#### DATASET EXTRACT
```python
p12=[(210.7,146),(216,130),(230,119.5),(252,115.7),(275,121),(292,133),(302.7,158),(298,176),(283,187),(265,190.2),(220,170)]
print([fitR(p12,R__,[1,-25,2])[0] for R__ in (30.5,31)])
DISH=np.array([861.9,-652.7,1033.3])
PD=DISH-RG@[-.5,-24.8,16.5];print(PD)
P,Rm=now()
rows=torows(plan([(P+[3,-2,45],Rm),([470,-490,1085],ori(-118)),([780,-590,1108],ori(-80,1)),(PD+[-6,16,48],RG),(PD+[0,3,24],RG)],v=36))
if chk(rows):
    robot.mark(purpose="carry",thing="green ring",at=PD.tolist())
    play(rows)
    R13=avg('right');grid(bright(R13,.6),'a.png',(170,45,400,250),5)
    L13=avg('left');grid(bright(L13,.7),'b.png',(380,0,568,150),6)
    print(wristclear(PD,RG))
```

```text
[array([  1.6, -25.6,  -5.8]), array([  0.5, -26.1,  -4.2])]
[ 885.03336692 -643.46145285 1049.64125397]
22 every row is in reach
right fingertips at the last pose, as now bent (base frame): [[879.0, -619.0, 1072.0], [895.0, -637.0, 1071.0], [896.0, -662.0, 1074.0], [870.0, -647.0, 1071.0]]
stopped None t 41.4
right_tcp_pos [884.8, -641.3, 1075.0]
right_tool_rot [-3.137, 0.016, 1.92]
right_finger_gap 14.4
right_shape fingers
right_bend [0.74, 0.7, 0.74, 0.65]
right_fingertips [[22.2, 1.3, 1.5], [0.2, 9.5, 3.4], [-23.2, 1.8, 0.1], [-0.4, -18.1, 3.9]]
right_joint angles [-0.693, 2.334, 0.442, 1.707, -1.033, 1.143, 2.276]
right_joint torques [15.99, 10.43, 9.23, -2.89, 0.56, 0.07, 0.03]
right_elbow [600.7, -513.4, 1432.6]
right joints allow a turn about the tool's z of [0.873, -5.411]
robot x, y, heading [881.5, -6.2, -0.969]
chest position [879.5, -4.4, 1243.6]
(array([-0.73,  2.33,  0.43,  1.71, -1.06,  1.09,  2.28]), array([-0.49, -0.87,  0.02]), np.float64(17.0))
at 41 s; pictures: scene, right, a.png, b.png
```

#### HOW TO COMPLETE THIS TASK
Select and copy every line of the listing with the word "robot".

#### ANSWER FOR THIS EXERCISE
    robot.mark(purpose="carry",thing="green ring",at=PD.tolist())
robot x, y, heading [881.5, -6.2, -0.969]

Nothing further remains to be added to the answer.